The first point is the golden rule. Simplicity is a good thing, so any time the use of a captured variable makes your code simpler after you’ve factored in the additional inherent complexity of forcing your code’s maintainers to understand what the captured variable does, use it. You need to include that extra complexity in your considerations, that’s all—don’t just go for minimal line count.

We’ve covered a lot of ground in this section, and I’m aware that it can be hard to take in. I’ve listed the most important things to remember next, so that if you need to come back to this section later, you can jog your memory without having to read through the whole thing again:

· The variable is captured—not its value at the point of delegate instance creation.

· Captured variables have lifetimes extended to at least that of the capturing delegate.

· Multiple delegates can capture the same variable...

· ...but within loops, the same variable declaration can effectively refer to different variable “instances.”

· for loop declarations create variables that live for the duration of the loop—they’re not instantiated on each iteration. The same is true for foreach statements before C# 5.

· Extra types are created, where necessary, to hold captured variables.

· Be careful! Simple is almost always better than clever.

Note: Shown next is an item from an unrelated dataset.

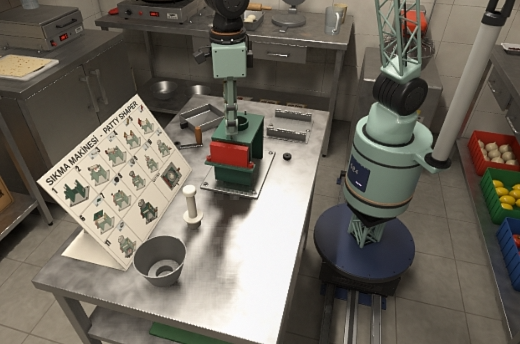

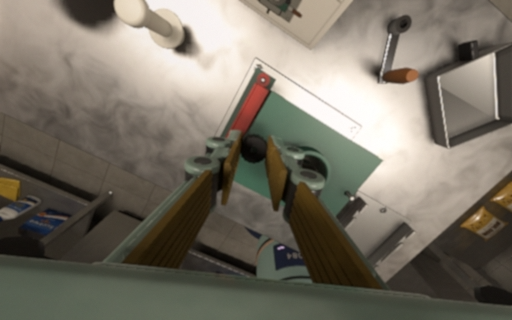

You’ll see more variables being captured when we look at C# 3 and its lambda expressions, but for now you may be relieved to hear that we’ve finished our rundown of the new C# 2 delegate features.

5.6. Summary

C# 2 has radically changed the ways in which delegates can be created, and in doing so it’s opened up the framework to a more functional style of programming. There are more methods in .NET 2.0 that take delegates as parameters than there were in .NET 1.0/1.1, and this trend continues in .NET 3.5. The List<T> type is the best example of this, and it’s a good test bed for checking your skills with using anonymous methods and captured variables. Programming in this way requires a slightly different mind-set—you must be able to take a step back and consider what the ultimate aim is, and whether it’s best expressed in the traditional C# manner, or whether a functional approach makes things clearer.

All the changes to delegate handling are useful, but they add complexity to the language, particularly when it comes to captured variables. Closures are always tricky in terms of determining exactly how the available environment is shared, and C# is no different in this respect. The reason the concept has lasted so long, though, is that it can make code simpler to understand and more immediate. The balancing act between complexity and simplicity is always a difficult one, and it’s worth being cautious to start with. But over time you should expect to get better at working with captured variables and understanding how they behave. LINQ encourages their use even further, and a great deal of modern, idiomatic C# code uses closures frequently.

Anonymous methods aren’t the only change in C# 2 that involves the compiler creating extra types behind the scenes and doing devious things with variables that appear to be local. You’ll see a lot more of this in the next chapter, where the compiler effectively builds a whole state machine for you, in order to make it easier for you to implement iterators.